The Steel Guitar Forum :: Eldon Shamblin and the Stratocaster

"I've always hated Strats, but loved Eldon Shamblin's sound. I've never been able to figure out how he got such a fat, jazzy, un-Stratlike sound out of that guitar. Any thoughts?"

"I had the chance to play Eldon's Strat. a few times. He used heavy strings which helps fatten up the sound also. Most of the time he was on the neck pickup. Eldon liked to play through a tube amp but he didn't always have that chance. He always got a great tone to my ears no matter what he played through. He was a great musician and a funny funny man as well. What a talent!!!!!. I miss him so much...."

"In the few videos I've seen, I don't believe I've ever seen him play the same chord voicing for more than 2 beats. Great rhythm playing...."

"as far as i know, Eldon played the same strat and bandmaster combo for about 40 years until Bill Carson gave him a new strat with lace sensor pickups which he apparently loved. keep in mind, if you're listening to the Tiffany transcriptions or any Wills stuff from that era, that's way before the stratocaster when he still played a gibson...."
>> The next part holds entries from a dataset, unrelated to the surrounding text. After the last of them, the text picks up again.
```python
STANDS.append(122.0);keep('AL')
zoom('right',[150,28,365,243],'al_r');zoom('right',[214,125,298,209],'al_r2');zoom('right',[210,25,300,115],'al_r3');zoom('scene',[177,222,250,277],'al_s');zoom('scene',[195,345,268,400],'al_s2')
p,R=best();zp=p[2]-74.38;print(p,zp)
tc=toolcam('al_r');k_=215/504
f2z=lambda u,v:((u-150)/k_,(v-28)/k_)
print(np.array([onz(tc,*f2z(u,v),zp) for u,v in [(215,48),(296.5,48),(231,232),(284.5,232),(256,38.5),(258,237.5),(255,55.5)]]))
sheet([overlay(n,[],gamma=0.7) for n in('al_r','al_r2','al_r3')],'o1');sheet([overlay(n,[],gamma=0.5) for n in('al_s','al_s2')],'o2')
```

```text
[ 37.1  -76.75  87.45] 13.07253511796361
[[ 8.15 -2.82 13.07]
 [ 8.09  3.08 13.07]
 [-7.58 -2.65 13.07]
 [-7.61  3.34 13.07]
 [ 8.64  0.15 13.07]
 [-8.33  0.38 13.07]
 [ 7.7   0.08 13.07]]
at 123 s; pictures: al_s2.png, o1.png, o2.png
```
"The Eldon sound that really floors me is from the 'For the Last Time' era, since at that time I am sure he is playing a Strat. It's great, because it doesn't sound like a Gibson, but it's still got that fat sound that no one else has on a Strat."

Leon Rausch Boogie - Fort Worth Weekly

An article in honor of Leon Rausch's 90th birthday party last fall, in which Leon recounts the course of his career: With Johnnie Lee Wills's band in Tulsa, then Bob Wills and His Texas Playboys starting in 1958, the dissolution of the band in 1962 and its reformation under his leadership in 1965, quitting again in 1968, leading the Texas Panthers as the house band at Panther Hall on Ft. Worth's east side, recording "For the Last Time," and then touring with the Original Texas Playboys in the late '70s and '80s. Leon still plays gigs, but we missed having him at the Bob Wills Birthday celebration at Cain's Ballroom last Saturday night.